Generated by GPT-5-mini| Bernoulli number | |
|---|---|
| Name | Bernoulli number |
| First defined | 17th century |
| Field | Number theory |
| Notable for | Series expansions, zeta values, Euler–Maclaurin formula |
Bernoulli number Bernoulli numbers are a sequence of rational numbers that arise in the study of power series, finite sums, and special values of zeta and L-functions. They appear in the Euler–Maclaurin summation formula, Taylor expansions of trigonometric and hyperbolic functions, and formulae for sums of powers of consecutive integers. Bernoulli numbers connect works of Jakob Bernoulli, Leonhard Euler, and later developments by Adrien-Marie Legendre and Bernhard Riemann.
Bernoulli numbers are defined implicitly by the exponential generating function relating to the function exp(x) and the formal power series used by Jakob Bernoulli and studied by Leonhard Euler, Joseph-Louis Lagrange, Augustin-Louis Cauchy, and Niels Henrik Abel. The classical definition uses the relation between the generating function and the formal series for x/(e^x − 1), a form that links to expansions computed by John Wallis, James Stirling, and later systematized by Adrien-Marie Legendre and Carl Friedrich Gauss.
Bernoulli numbers satisfy many algebraic and arithmetic identities explored by Leonhard Euler, Gottfried Wilhelm Leibniz, Émile Borel, and Srinivasa Ramanujan. They have symmetry properties in even and odd indices discovered by Jakob Bernoulli and clarified by Adrien-Marie Legendre and Bernhard Riemann. Relations to the Riemann zeta function at integer arguments were established by Leonhard Euler and later used by Bernhard Riemann in analytic continuation. Congruences for Bernoulli numbers involve results of Ernst Kummer, Richard Dedekind, and Helmut Hasse, and link to cyclotomic fields studied by Kummer and Ernst Eduard Kummer.

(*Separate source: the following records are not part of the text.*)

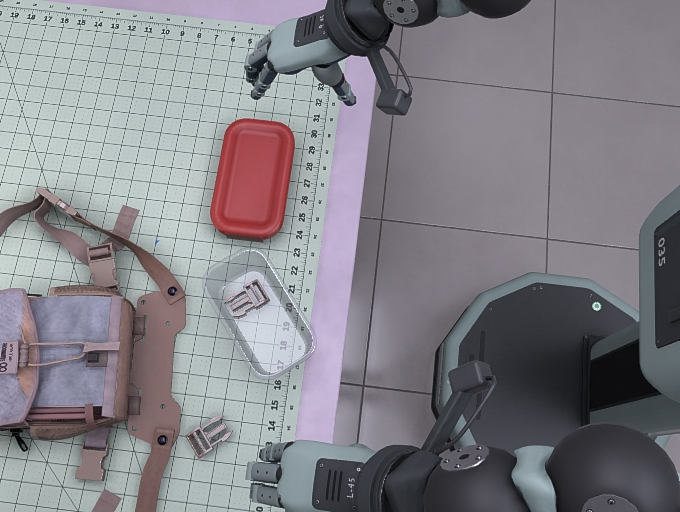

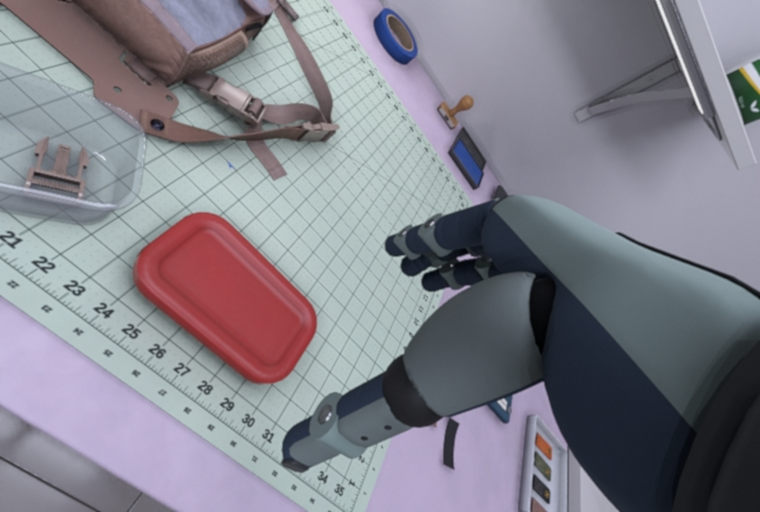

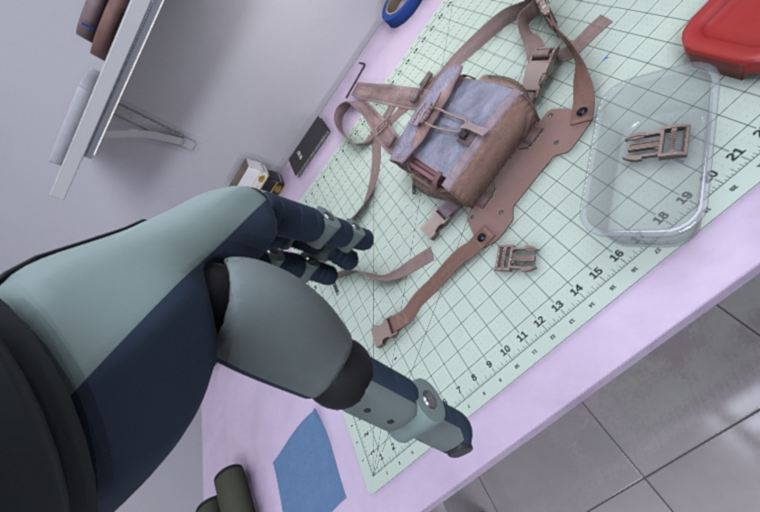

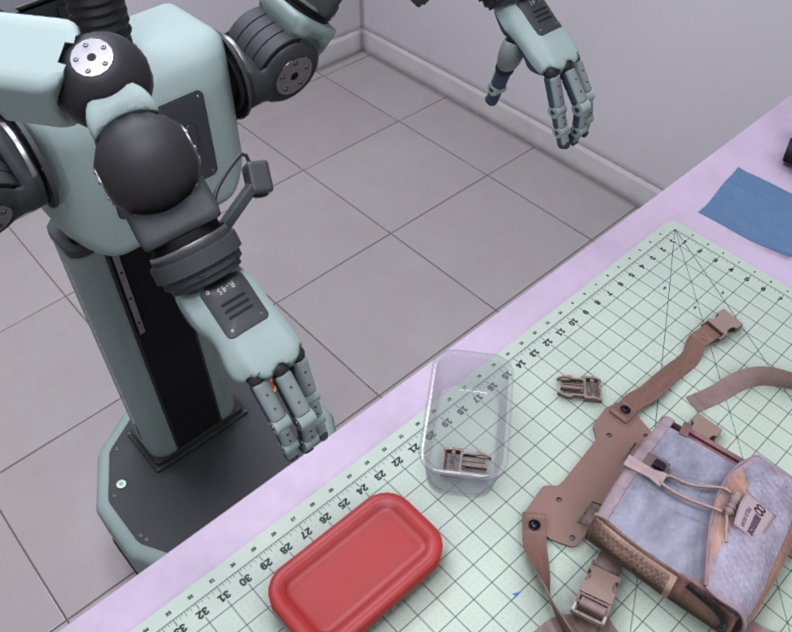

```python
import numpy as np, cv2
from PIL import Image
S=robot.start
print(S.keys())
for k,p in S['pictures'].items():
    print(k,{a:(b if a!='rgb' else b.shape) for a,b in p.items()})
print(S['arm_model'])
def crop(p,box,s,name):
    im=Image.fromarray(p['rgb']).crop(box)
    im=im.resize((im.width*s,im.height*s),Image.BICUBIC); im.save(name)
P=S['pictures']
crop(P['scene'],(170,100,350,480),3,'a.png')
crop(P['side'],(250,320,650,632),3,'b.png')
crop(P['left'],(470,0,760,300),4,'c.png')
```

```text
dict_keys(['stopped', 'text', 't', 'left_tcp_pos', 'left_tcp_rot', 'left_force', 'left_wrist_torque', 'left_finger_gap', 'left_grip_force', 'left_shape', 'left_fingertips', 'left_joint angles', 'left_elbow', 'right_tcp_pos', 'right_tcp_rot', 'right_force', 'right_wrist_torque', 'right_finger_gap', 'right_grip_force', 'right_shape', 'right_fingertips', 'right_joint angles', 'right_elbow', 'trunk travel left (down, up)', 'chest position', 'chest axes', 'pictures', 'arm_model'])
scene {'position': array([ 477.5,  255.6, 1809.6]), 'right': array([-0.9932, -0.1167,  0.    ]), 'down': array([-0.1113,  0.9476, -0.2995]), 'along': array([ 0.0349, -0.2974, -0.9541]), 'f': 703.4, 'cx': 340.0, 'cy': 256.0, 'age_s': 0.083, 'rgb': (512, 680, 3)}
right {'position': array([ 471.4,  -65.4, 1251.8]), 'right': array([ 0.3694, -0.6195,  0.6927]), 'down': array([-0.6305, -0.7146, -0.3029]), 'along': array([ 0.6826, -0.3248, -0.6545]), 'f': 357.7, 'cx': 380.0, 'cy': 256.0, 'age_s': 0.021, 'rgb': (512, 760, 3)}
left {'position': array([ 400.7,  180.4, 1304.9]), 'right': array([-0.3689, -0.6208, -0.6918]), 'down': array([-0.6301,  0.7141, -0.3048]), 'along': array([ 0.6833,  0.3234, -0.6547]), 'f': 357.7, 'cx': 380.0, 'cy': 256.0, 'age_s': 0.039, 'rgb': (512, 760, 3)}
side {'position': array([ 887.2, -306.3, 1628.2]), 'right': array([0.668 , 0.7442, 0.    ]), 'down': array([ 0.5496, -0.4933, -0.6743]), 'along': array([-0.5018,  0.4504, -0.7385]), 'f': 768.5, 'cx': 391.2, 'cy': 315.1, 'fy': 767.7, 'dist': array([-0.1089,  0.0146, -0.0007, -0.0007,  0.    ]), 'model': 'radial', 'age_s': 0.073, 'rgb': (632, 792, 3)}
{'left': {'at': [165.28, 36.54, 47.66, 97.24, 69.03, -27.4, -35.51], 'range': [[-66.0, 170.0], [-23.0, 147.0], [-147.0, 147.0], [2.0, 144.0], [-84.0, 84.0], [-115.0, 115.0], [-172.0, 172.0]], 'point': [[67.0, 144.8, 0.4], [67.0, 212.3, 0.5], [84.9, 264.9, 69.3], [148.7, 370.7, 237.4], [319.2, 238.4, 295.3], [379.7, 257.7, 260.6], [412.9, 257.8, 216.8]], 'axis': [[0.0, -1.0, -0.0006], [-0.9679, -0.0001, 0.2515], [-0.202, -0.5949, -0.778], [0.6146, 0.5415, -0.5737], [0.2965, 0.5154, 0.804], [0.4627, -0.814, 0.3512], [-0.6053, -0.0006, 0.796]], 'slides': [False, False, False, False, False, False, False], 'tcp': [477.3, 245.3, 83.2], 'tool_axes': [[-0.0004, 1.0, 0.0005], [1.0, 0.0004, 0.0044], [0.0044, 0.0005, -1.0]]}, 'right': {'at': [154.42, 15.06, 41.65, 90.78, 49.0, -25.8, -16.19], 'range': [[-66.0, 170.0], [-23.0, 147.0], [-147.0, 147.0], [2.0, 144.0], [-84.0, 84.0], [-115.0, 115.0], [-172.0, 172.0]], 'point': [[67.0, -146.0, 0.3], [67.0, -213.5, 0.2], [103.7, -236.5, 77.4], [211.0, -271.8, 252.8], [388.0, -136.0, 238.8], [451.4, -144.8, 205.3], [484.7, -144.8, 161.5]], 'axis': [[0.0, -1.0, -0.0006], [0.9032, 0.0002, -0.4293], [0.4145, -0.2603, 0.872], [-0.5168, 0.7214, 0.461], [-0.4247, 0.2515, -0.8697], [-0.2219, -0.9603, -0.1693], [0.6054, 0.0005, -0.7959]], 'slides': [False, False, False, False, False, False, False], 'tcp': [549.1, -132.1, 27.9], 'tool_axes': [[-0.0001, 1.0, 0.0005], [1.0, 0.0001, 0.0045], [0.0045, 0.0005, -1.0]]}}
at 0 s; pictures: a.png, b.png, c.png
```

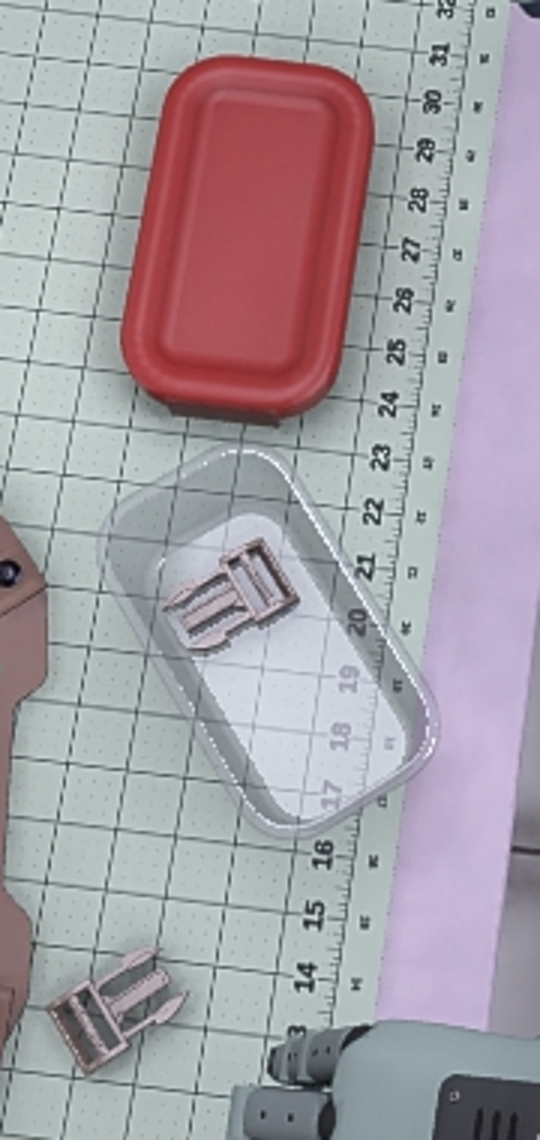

The exponential generating function historically analyzed by Jakob Bernoulli, Leonhard Euler, and Adrien-Marie Legendre expresses Bernoulli numbers in terms of e^x and rational functions, with alternative formulations studied by Joseph Fourier, Lord Kelvin, and Peter Gustav Lejeune Dirichlet. Generating functions connect to Fourier series expansions used by Joseph Fourier and to modular forms investigated by Srinivasa Ramanujan and Bernhard Riemann.
Algorithms for computing Bernoulli numbers have been advanced by computational mathematicians connected to Ada Lovelace-era computation ideas, later refined by Edmond Halley, Charles Babbage, D. H. Lehmer, Donald Knuth, and modern implementations leveraging algorithms from Peter Borwein, Richard Brent, and researchers at institutions like Massachusetts Institute of Technology and University of Cambridge. Fast multiplication and modular techniques draw on work by Andrey Kolmogorov-era numerical analysts and contemporary complexity theory contributors such as Leslie Lamport and Stephen Cook.
Bernoulli numbers appear in formulae for sums of powers, asymptotic expansions in analysis credited to Brook Taylor and Colin Maclaurin, and in special value evaluations related to Leonhard Euler and Bernhard Riemann. They are used in numerical quadrature methods attributable to the development of the Euler–Maclaurin formula by Leonhard Euler and Colin Maclaurin, and in perturbative expansions influential in mathematical physics communities associated with Paul Dirac, Richard Feynman, and later work in quantum field theory.
Historical development involves Jakob Bernoulli who first presented sums of powers, with systematic study by Leonhard Euler and subsequent refinements by Adrien-Marie Legendre, Niels Henrik Abel, and Bernhard Riemann. Later contributions and congruence relations were elaborated by Ernst Kummer, Richard Dedekind, and modern expositors at institutions such as École Polytechnique and University of Göttingen.